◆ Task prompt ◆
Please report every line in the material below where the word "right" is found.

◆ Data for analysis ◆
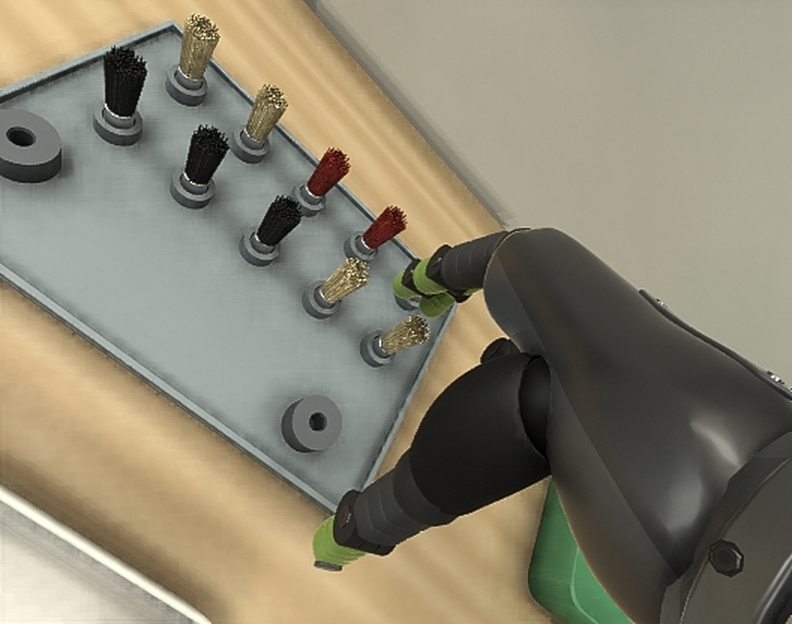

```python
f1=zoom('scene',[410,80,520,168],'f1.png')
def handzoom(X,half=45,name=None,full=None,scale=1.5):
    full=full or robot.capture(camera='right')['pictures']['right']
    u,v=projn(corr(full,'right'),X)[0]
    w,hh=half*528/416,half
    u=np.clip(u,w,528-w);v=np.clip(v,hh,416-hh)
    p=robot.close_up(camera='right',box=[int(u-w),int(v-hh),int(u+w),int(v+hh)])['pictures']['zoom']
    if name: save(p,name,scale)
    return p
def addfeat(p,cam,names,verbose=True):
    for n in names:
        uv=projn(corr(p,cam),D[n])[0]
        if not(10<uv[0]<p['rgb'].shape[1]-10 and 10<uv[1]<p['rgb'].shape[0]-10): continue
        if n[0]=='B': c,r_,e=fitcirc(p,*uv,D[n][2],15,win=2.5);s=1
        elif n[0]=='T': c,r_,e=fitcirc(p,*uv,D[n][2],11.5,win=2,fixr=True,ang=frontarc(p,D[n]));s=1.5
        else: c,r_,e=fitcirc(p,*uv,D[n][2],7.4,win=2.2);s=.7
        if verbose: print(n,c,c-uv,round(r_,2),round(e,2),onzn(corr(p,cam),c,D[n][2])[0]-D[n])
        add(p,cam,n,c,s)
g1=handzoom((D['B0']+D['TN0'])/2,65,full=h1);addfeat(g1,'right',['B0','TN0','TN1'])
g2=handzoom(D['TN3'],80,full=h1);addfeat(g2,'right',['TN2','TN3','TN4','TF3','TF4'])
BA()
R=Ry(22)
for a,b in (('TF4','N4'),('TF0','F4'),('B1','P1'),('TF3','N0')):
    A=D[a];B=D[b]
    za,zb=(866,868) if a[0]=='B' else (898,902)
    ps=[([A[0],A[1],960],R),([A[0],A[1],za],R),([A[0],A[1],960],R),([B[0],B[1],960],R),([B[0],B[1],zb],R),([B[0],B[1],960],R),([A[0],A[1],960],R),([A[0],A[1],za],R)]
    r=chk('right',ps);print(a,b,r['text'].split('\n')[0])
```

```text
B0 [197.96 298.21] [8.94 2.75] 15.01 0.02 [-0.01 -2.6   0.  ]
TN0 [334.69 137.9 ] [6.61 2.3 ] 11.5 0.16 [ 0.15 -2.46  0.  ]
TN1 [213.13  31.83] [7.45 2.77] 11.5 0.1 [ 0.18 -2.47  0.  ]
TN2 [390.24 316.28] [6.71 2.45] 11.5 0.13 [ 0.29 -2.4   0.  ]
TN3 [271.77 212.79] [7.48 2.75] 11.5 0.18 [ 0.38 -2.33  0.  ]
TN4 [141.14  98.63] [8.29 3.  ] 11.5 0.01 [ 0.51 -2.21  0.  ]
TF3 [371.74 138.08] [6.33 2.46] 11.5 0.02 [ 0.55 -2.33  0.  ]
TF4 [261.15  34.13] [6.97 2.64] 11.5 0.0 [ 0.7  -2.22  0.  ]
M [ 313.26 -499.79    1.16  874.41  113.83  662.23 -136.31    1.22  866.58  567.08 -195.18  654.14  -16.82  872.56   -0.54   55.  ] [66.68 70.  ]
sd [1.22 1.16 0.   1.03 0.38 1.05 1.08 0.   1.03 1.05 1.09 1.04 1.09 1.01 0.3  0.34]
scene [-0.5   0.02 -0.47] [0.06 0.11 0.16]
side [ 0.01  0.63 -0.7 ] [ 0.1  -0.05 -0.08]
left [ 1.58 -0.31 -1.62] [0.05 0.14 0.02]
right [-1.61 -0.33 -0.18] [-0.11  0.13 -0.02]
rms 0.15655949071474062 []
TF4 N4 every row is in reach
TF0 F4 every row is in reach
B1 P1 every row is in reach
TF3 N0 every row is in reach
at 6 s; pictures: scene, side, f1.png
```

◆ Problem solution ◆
    full=full or robot.capture(camera='right')['pictures']['right']
    u,v=projn(corr(full,'right'),X)[0]
    p=robot.close_up(camera='right',box=[int(u-w),int(v-hh),int(u+w),int(v+hh)])['pictures']['zoom']
g1=handzoom((D['B0']+D['TN0'])/2,65,full=h1);addfeat(g1,'right',['B0','TN0','TN1'])
g2=handzoom(D['TN3'],80,full=h1);addfeat(g2,'right',['TN2','TN3','TN4','TF3','TF4'])
    r=chk('right',ps);print(a,b,r['text'].split('\n')[0])
right [-1.61 -0.33 -0.18] [-0.11  0.13 -0.02]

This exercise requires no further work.